Reportage

Election – Les gagnants de la campagne

D’où viennent les fonds de campagne électorale, personne ne sait. Par l’observation, certains candidats utilisent plus de moyens pour parvenir à ses fins

Louer des hélicoptères autour de 2000 euros par heure.
Un exercice de haut vol qui n’est pas à la portée de tous les candidats. Les candidats peuvent survoler un lieu ou une région en quatre heures. Ce ne sont que les candidats qui possèdent des moyens qui peuvent se permettre de survoler tout le pays, chaque jour. Les candidats sont censés demander l’autorisation de location d’hélicoptère , deux mois avant, auprès de l’Aviation civile de Madagascar (ACM). La plupart des hélicoptères ont été importés de l’Afrique du Sud. Onze hélicoptères étrangers survolent l’espace aérienne malgache. Pour pouvoir entrer dans le territoire malgache, les pilotes ont d’abord suivi des consignes auprès de l’entreprise Sky service pour le climat et la carte géographique. « L’autorisation est délivrée par l’ACM. Le plan de vol est exécuté par l’entreprise Sky services», a-t-on informé une source. D’après un renseignement auprès de Sky Service, une heure de vol est évaluée à 2 200 euros hors TVA, soit 8 800 000 ariary. Un candidat peut survoler les régions qu’ils veulent côtoyer pendant deux heures. Deux heures coûtent déjà 17 600 000 ariary. En un mois, l’argent alloué à la location d’hélicoptère s’élève à 264 millions d’ariary. D’après une source anonyme, un hélicoptère suivent un plan de vol. Les programmes des candidats sont déjà établis à l’avance. Il ne s’agit pas de partir d’abord dans le Sud et revenir dans le Nord. Pour gagner plus de région et alléger les dépenses, si les candidats rendent visite à une région, ils profitent aussi à retrouver ces partisans sur les districts environnants. «  Si le candidat décide de rencontrer la population de la région Sava, il traverse Antalaha, Vohémar et Sambava ainsi que les parties du Sud Est », d’après l’explication d’une source anonyme.

Partisans ou non

Le bain de foule suscite l’attention de la population. Convaincus ou pas convaincus, partisans ou non, les gens récoltent de l’argent juste pour animer la propagande. D’après les informations recueillies auprès des personnes sources qui ont requis l’anonymat. Ces personnes reçoivent
5 000 à 25 000 ariary quotidiennement. Ceux qui parcourent le centre-ville au-dessus des voitures obtiennent beaucoup plus d’argent que les autres. Chaque fokontany possède un lieu de ralliement pour l’organisation. D’après un responsable de point de ralliement, le côté financier reste confidentiel, mais ils recrutent des personnes pour faire le tam-tam dans toutes les rues chaque jour. Des personnes restent fidèles et profitent de cette occasion pour faire un peu d’argent durant un mois. Lors de grand rassemblement, les partisans ne reçoivent pas d’argent mais viennent juste par conviction. « J’ai assisté pleinement à des rassemblements des candidats. Certains n’achètent pas la volonté des gens pour les épauler dans leur campagne mais dépendent du propre désir de leurs partisans. Il existe un candidat, parmi les trente six qui se présentent à l’élection présidentielle, qui ne convoque pas ses partisans, en leur proposant de l’argent.
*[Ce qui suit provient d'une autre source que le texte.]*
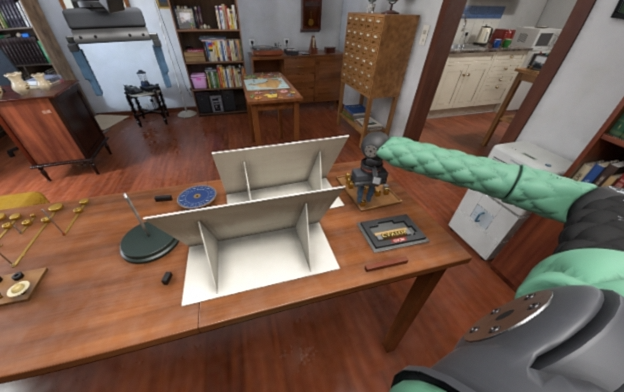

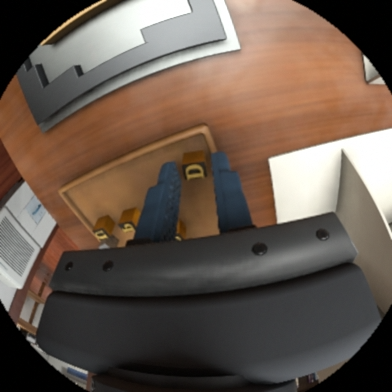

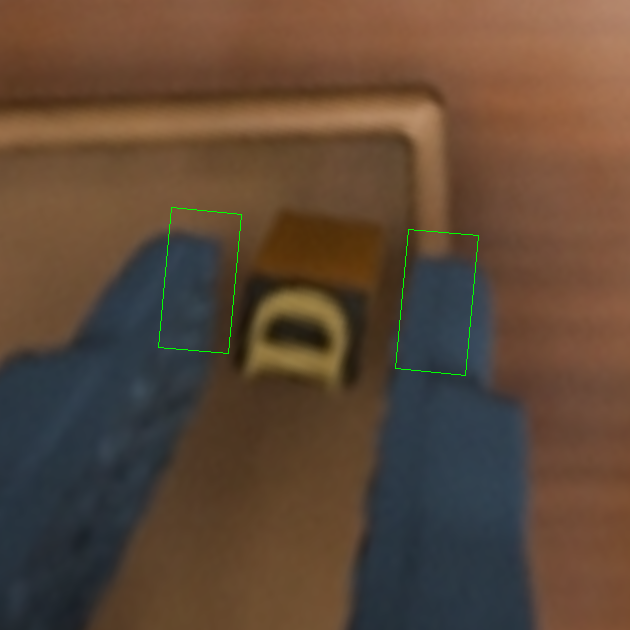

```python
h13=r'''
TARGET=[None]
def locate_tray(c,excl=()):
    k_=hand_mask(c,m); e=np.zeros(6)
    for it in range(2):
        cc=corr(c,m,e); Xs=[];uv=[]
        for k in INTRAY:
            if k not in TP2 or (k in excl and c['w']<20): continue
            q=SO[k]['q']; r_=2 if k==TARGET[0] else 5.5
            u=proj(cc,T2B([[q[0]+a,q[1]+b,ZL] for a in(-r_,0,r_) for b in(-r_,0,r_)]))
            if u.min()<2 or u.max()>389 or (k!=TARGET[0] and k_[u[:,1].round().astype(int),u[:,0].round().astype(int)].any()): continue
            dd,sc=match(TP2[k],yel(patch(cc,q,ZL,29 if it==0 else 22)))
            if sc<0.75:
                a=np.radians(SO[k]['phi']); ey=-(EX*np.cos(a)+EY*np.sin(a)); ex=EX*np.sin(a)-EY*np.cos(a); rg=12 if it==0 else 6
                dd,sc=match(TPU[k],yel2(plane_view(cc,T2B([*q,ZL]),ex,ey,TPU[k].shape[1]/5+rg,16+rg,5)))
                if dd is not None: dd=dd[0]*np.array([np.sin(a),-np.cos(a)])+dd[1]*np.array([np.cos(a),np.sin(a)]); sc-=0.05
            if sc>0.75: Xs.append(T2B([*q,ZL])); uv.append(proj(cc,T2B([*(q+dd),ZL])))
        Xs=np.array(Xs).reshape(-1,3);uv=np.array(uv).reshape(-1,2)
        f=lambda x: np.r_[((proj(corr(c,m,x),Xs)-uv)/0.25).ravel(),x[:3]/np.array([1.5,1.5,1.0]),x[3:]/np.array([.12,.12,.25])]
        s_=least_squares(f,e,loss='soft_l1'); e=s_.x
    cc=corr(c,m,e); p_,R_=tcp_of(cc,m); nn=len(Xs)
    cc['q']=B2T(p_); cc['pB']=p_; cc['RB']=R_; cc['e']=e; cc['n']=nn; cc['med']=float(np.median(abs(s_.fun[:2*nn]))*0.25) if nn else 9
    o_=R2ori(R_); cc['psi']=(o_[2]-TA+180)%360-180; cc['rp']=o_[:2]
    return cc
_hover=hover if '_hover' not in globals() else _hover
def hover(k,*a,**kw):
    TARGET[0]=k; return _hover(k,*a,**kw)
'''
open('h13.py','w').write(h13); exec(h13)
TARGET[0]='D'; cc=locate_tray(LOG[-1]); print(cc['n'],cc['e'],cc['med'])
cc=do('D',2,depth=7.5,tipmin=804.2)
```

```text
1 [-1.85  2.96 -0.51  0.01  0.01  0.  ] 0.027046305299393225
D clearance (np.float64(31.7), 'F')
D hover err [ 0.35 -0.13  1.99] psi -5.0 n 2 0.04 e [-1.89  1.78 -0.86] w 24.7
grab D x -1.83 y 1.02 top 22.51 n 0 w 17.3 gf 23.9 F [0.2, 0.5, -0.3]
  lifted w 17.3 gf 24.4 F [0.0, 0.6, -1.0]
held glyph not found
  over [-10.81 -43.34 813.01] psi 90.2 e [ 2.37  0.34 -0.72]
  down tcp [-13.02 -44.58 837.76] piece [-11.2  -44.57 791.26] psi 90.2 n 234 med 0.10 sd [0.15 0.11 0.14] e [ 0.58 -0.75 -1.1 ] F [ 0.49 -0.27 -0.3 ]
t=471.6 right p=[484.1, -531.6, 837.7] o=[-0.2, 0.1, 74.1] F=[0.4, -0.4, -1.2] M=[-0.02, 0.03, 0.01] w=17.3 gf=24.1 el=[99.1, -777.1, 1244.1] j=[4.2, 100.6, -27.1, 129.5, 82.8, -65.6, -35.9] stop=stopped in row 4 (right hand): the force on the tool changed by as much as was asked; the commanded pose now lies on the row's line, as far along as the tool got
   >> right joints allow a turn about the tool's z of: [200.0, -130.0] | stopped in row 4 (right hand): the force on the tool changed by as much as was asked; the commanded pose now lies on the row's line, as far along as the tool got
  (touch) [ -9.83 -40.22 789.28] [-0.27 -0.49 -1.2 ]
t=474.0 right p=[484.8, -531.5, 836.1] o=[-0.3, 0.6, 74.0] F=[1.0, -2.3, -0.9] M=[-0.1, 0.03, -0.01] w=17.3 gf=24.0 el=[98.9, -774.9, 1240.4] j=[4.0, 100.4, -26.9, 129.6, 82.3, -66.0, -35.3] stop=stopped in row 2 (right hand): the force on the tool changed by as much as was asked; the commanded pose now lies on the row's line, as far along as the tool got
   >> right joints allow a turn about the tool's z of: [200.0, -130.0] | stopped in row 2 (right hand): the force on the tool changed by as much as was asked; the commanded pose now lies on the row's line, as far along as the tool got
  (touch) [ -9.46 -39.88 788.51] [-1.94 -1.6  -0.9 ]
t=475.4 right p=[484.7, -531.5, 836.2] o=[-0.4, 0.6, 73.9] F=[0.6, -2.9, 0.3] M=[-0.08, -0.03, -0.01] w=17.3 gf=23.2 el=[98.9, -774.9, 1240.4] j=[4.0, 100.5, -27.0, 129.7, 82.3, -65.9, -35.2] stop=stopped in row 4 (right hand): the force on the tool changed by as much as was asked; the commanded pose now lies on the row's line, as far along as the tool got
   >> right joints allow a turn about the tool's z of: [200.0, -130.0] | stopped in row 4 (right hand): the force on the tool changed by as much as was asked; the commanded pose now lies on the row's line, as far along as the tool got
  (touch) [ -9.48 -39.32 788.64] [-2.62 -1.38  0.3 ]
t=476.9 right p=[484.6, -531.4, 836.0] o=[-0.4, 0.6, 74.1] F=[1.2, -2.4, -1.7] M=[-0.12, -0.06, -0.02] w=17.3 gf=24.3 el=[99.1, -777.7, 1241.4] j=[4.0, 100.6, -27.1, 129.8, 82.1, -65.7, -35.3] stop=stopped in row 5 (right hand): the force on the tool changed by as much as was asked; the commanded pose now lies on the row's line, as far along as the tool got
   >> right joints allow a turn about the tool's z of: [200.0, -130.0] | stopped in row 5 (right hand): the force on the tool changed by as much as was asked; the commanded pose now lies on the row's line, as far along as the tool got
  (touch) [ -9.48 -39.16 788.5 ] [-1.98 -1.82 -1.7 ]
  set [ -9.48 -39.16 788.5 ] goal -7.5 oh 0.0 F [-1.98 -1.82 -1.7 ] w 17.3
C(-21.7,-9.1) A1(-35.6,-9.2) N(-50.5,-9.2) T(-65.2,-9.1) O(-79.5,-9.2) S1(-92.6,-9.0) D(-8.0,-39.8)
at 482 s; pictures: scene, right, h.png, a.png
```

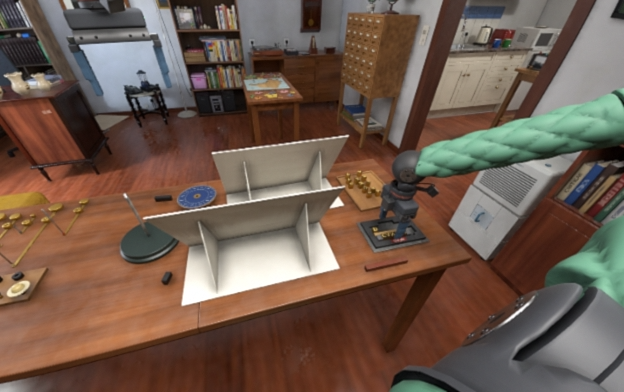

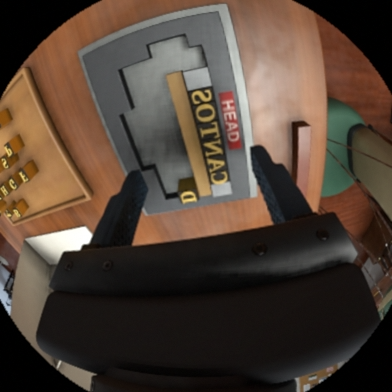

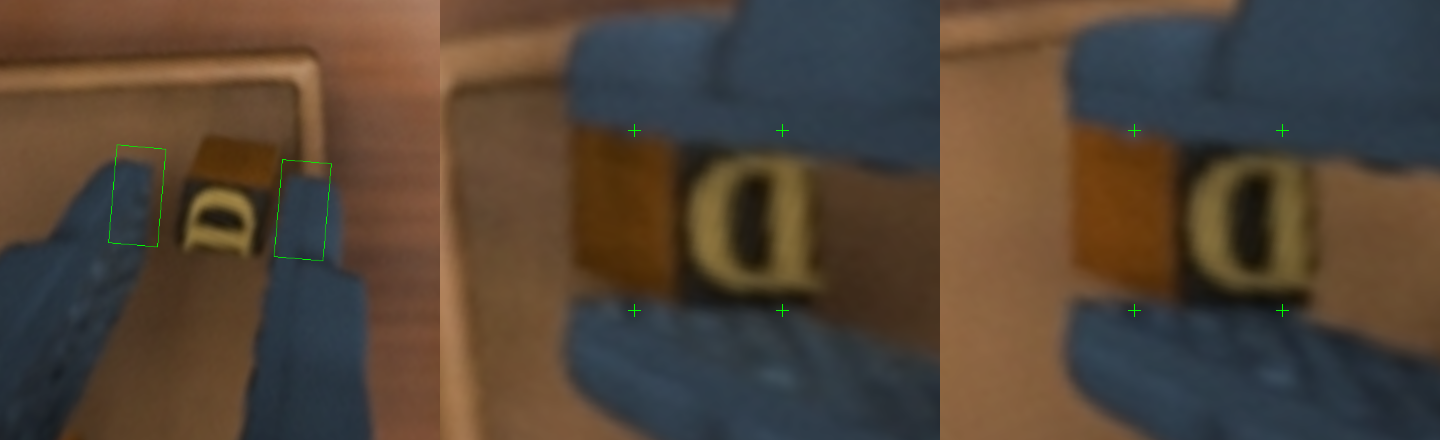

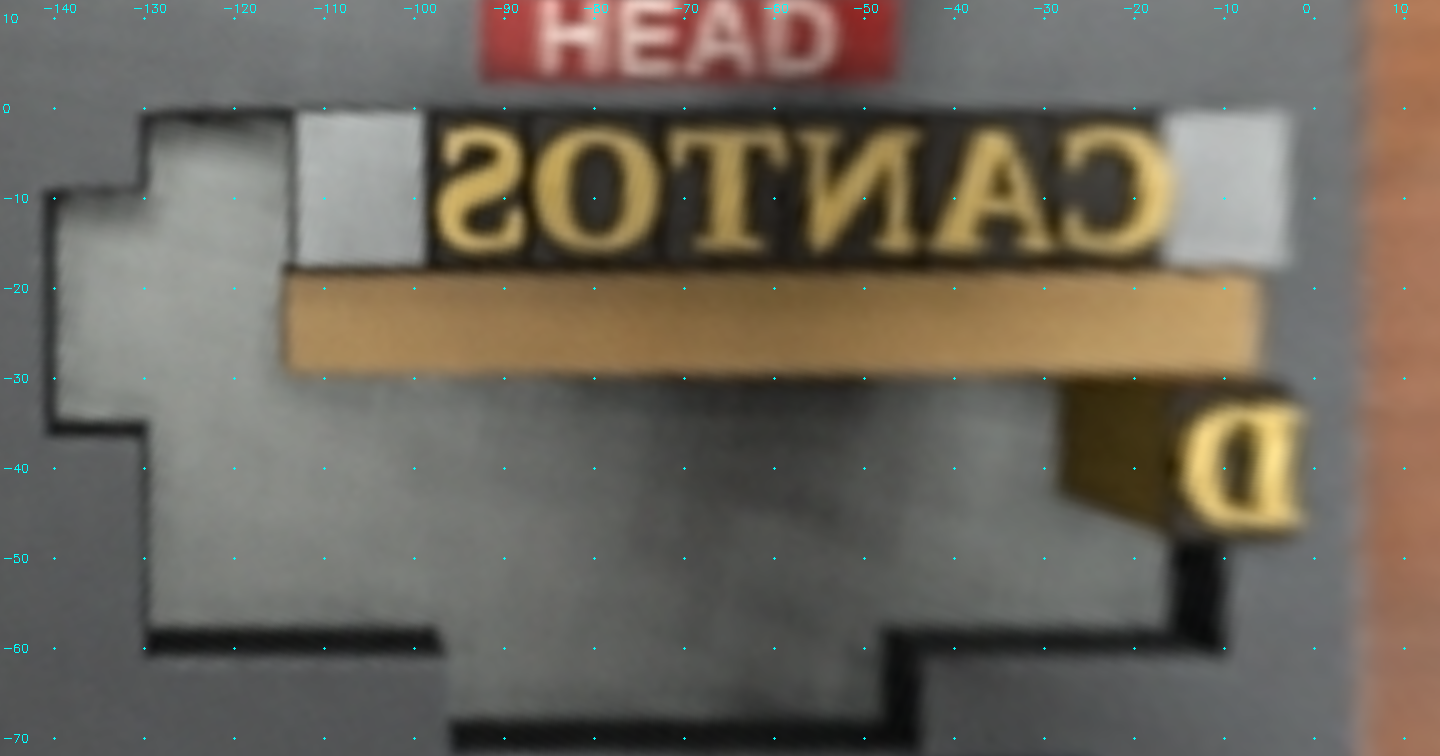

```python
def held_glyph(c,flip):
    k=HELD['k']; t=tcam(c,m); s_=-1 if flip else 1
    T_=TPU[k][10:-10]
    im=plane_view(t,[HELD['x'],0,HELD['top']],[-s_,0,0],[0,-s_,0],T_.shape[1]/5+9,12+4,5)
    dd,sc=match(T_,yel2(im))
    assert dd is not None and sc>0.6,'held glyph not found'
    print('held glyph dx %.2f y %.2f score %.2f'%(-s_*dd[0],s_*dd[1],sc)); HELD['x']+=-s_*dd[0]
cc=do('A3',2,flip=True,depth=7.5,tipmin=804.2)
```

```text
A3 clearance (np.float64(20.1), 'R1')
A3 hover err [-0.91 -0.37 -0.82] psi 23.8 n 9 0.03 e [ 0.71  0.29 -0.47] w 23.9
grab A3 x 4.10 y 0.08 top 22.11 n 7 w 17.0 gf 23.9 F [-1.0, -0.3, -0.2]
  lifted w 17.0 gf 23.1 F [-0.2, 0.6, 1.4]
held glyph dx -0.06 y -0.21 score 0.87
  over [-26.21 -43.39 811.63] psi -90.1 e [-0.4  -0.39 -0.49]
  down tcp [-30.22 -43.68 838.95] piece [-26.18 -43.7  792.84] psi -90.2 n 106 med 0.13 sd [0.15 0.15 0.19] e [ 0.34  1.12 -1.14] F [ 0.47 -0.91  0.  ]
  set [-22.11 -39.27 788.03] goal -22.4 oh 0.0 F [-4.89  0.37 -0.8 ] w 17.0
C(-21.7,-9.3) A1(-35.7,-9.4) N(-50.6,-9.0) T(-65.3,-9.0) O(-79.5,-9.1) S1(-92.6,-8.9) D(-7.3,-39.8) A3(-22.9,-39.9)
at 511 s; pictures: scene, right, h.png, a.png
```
Même si ce candidat peut trouver des sources d’argent pour sa propagande, il préfère convoquer ses partisans par leur propre volonté afin de ne pas avoir une dette morale ».

Aucun bénéfice pour les sérigraphes

La plupart des sérigraphes du centre-ville n’ont pas tiré des bénéfices par rapport à la campagne électorale, cette année. Le marché extérieur a pris tous les marchés d’accessoires pour la propagande. « Les tee-shirts et les casquettes ainsi que les banderoles ont été exportés de Chine »,
affirme un responsable de point de ralliement à Besarety. Les commandes de tee-shirt sont très peu. « Nous n’avons jamais de fortes demandes de conception de tee-shirt pour la propagande jusqu’à maintenant. Les organisateurs ne commandent pas de tee-shirt, sauf s’ils sont en rupture de stock. Mais nous ne nous engageons pas sur des commandes où nous ne pourrons en tirer
aucun bénéfice. Nous n’avons jamais fait de banderole ni d’ affiche pour le moment », affirme un gérant de sérigraphie à Ambohijatovo. L’impression des photos de candidats coûte 1 000 ariary, or, les organisateurs veulent des prix encore moins chers. Lorsque les candidats optent pour un grand rassemblement à Antananarivo, plusieurs personnes proposent des impressions de la photo des candidats qu’ils adorent.
Le prix des photos imprimées sur les tee-shirts
reste 1 000 ariary, comme prix de gros. Mais, si les impressions se font une à une alors, le prix est de 1 500 ariary.